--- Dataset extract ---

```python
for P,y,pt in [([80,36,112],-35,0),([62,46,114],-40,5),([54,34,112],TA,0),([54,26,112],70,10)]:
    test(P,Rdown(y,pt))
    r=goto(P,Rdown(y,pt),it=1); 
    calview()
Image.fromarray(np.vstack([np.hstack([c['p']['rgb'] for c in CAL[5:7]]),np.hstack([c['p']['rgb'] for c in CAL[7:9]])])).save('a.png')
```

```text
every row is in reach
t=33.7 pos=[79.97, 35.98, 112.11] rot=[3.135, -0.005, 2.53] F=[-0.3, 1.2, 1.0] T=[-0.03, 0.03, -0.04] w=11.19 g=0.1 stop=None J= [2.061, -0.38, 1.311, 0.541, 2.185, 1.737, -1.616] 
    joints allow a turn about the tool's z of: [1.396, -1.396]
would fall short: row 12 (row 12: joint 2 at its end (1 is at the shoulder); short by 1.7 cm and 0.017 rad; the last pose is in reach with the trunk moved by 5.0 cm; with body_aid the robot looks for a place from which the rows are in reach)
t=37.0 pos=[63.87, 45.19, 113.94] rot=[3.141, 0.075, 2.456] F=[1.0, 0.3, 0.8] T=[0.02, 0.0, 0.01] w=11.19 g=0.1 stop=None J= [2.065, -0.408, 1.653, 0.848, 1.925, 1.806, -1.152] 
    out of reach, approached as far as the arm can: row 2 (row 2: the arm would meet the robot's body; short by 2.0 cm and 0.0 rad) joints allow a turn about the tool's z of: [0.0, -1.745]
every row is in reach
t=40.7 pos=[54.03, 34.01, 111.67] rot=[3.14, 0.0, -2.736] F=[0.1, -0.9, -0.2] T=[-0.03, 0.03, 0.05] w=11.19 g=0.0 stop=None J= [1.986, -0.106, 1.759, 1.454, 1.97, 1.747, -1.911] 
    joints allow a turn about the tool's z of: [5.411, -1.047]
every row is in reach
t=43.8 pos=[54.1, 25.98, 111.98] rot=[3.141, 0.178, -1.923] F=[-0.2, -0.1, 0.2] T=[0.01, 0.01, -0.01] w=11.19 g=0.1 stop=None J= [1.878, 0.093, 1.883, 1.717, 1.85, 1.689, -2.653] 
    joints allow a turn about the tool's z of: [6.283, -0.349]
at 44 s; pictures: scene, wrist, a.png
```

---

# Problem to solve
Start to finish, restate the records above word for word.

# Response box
```python
for P,y,pt in [([80,36,112],-35,0),([62,46,114],-40,5),([54,34,112],TA,0),([54,26,112],70,10)]:
    test(P,Rdown(y,pt))
    r=goto(P,Rdown(y,pt),it=1); 
    calview()
Image.fromarray(np.vstack([np.hstack([c['p']['rgb'] for c in CAL[5:7]]),np.hstack([c['p']['rgb'] for c in CAL[7:9]])])).save('a.png')
```

```text
every row is in reach
t=33.7 pos=[79.97, 35.98, 112.11] rot=[3.135, -0.005, 2.53] F=[-0.3, 1.2, 1.0] T=[-0.03, 0.03, -0.04] w=11.19 g=0.1 stop=None J= [2.061, -0.38, 1.311, 0.541, 2.185, 1.737, -1.616] 
    joints allow a turn about the tool's z of: [1.396, -1.396]
would fall short: row 12 (row 12: joint 2 at its end (1 is at the shoulder); short by 1.7 cm and 0.017 rad; the last pose is in reach with the trunk moved by 5.0 cm; with body_aid the robot looks for a place from which the rows are in reach)
t=37.0 pos=[63.87, 45.19, 113.94] rot=[3.141, 0.075, 2.456] F=[1.0, 0.3, 0.8] T=[0.02, 0.0, 0.01] w=11.19 g=0.1 stop=None J= [2.065, -0.408, 1.653, 0.848, 1.925, 1.806, -1.152] 
    out of reach, approached as far as the arm can: row 2 (row 2: the arm would meet the robot's body; short by 2.0 cm and 0.0 rad) joints allow a turn about the tool's z of: [0.0, -1.745]
every row is in reach
t=40.7 pos=[54.03, 34.01, 111.67] rot=[3.14, 0.0, -2.736] F=[0.1, -0.9, -0.2] T=[-0.03, 0.03, 0.05] w=11.19 g=0.0 stop=None J= [1.986, -0.106, 1.759, 1.454, 1.97, 1.747, -1.911] 
    joints allow a turn about the tool's z of: [5.411, -1.047]
every row is in reach
t=43.8 pos=[54.1, 25.98, 111.98] rot=[3.141, 0.178, -1.923] F=[-0.2, -0.1, 0.2] T=[0.01, 0.01, -0.01] w=11.19 g=0.1 stop=None J= [1.878, 0.093, 1.883, 1.717, 1.85, 1.689, -2.653] 
    joints allow a turn about the tool's z of: [6.283, -0.349]
at 44 s; pictures: scene, wrist, a.png
```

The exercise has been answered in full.